All images and photos on this page belonges to DTU Nanolab.
The fabrication and characterization described below were conducted in 2019 by Sarah Elisabeth Hussein El Dib (s135170) and Evgeniy Shkondin, DTU Nanolab as a part of the master project in collaboration with the DTU Photonics Department. The XRR fitting results has been corrected in november 2021..
Purpose of the work
The work described below was conducted in 2019 by Sarah Elisabeth Hussein El Dib (s135170) and Evgeniy Shkondin, DTU Nanolab as a part of the master project in collaboration with the DTU Photonics Department. The XRR fitting results has been corrected in november 2021.

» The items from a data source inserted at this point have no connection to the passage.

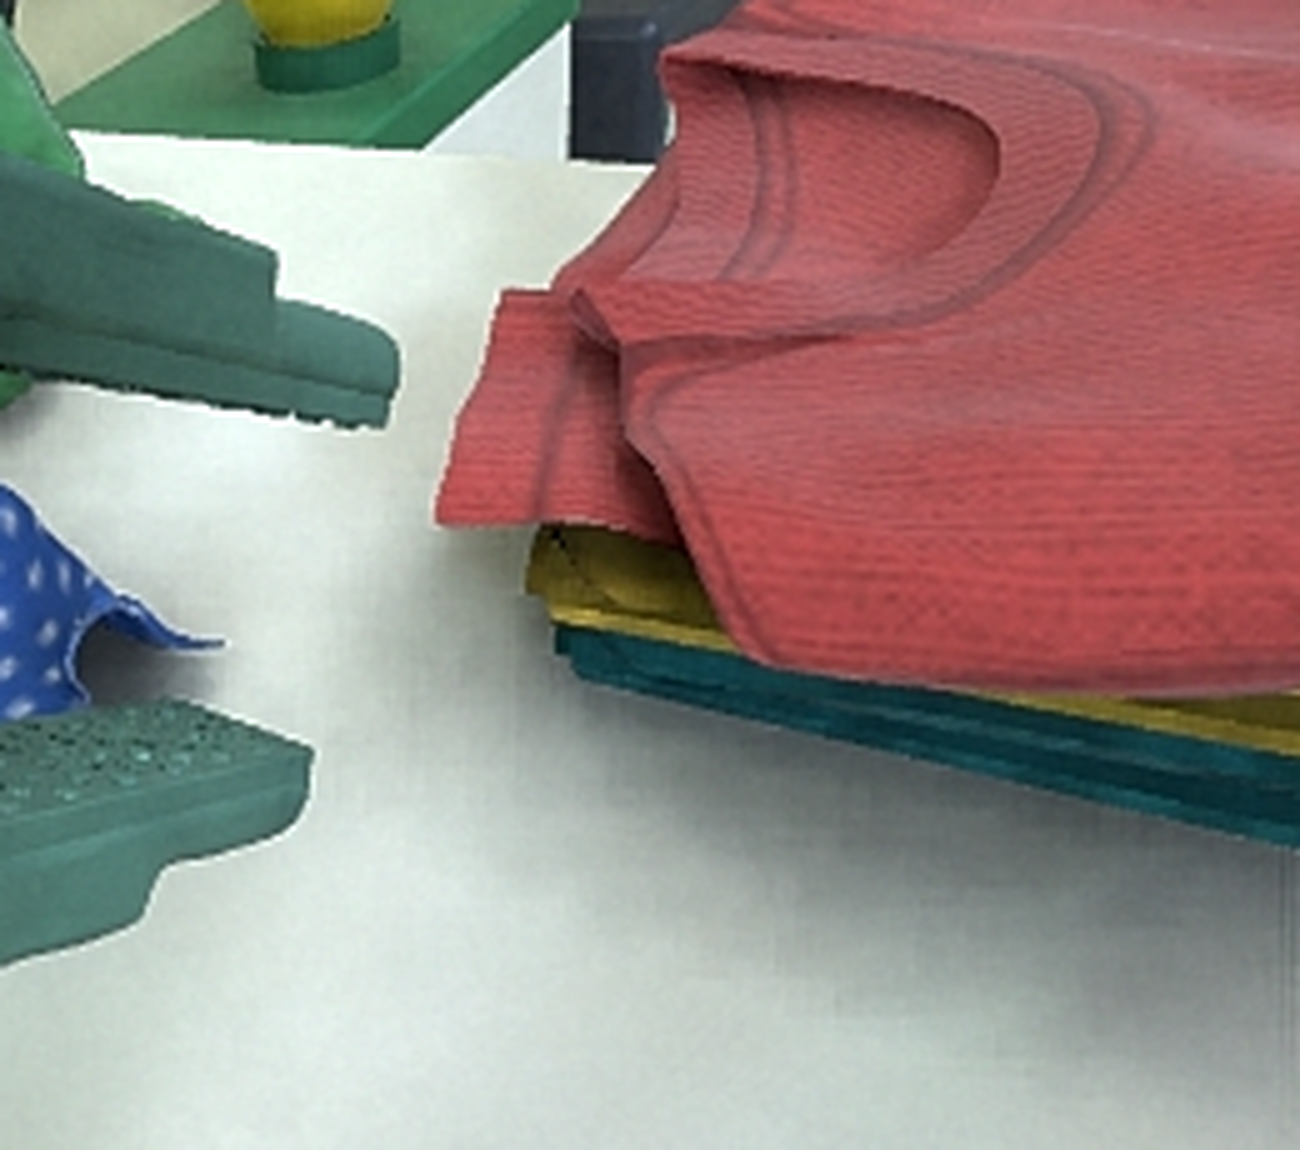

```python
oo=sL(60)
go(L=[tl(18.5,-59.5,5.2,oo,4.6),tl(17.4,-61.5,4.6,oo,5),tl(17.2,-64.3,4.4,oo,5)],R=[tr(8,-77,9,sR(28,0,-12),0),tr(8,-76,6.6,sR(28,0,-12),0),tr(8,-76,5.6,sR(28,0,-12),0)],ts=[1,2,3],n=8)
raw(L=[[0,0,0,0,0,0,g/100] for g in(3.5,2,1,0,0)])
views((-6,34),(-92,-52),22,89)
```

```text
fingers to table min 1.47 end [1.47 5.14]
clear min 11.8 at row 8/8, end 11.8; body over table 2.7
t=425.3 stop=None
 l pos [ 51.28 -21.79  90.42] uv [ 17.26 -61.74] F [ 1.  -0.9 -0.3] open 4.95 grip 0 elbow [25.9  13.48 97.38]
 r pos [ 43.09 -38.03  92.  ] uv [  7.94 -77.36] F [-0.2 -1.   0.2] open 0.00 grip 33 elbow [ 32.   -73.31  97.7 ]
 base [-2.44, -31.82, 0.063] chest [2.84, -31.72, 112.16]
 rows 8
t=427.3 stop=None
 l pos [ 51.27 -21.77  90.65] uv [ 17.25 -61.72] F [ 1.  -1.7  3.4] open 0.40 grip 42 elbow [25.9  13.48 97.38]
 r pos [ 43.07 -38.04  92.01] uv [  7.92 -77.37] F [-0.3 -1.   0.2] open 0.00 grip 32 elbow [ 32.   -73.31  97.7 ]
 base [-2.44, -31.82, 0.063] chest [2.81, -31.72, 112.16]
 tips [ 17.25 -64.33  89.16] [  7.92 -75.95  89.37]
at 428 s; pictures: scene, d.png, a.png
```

The prepared samples were investigated by X-ray Reflectivity (XRR) method. The idea is to investigate the initial growth of Al2O3 and TiO2 on conventional Si samples (with native oxide) and measure the thickness of the layers in the range of 1 to 10 nm, where Spectroscopic Ellipsometry can be limited.
The deposition of ultrathin layers (with thickness below 10 nm) is difficult to characterize with ellipsometry alone, because of the model complexity. The prepared samples consist of a thin ALD film, but in order to properly distinguish it, the native oxide and surface moisture (with adventitious carbon contamination) should be taken into account since whey both have thicknesses comparable to ALD ultra-thin layer. For this purpose, the XRR method was employed.

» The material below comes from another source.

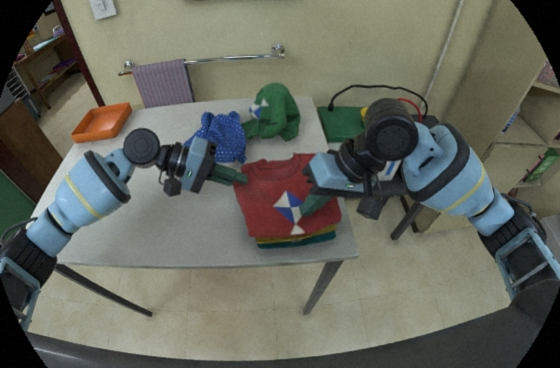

Page has been updated in January 2022 with minor densities correction.
Deposition characteristics
A sequence of samples has been made by deposition Al2O3 and TiO2 on flat natively oxidized Si (100) samples. The thickness setpoints were chosen to be 2, 4, 6, and 8 nm, and a number of cycles calculated from the published growth rates which were verified for thicker films (20-100nm).
Deposition of Al2O3
The standard recipe for deposition of Al2O3 on flat and high aspect ratio structures has been used.
Equipment: ALD-1
Recipe: AL2O3
Assumed deposition rate: 0.097 nm/cycle
Temperature: 200 oC
TMA | H2O | |
---|---|---|
Nitrogen flow | 150 sccm | 200 sccm |
Pulse time | 0.1 s | 0.1 s |
Purge time | 3.0 s | 4.0 s |
Number of cycles: 20, 40, 60, 80 for 2nm, 4nm, 6 nm and 8 nm respectively.
Deposition of TiO2
The standard recipe for deposition of amorphous TiO2 on flat and high aspect ratio structures has been used.
Recipe: amorphous TiO2,
Equipment: ALD-2
Assumed deposition rate: 0.0385 nm/cycle
Temperature: 150 oC
TiCl4 | H2O | |
---|---|---|
Nitrogen flow | 150 sccm | 150 sccm |
Pulse time | 0.1 s | 0.1 s |
Purge time | 4.0 s | 6.0 s |
Number of cycles: 52, 104, 156, 208 for 2nm, 4nm, 6 nm and 8 nm respectively.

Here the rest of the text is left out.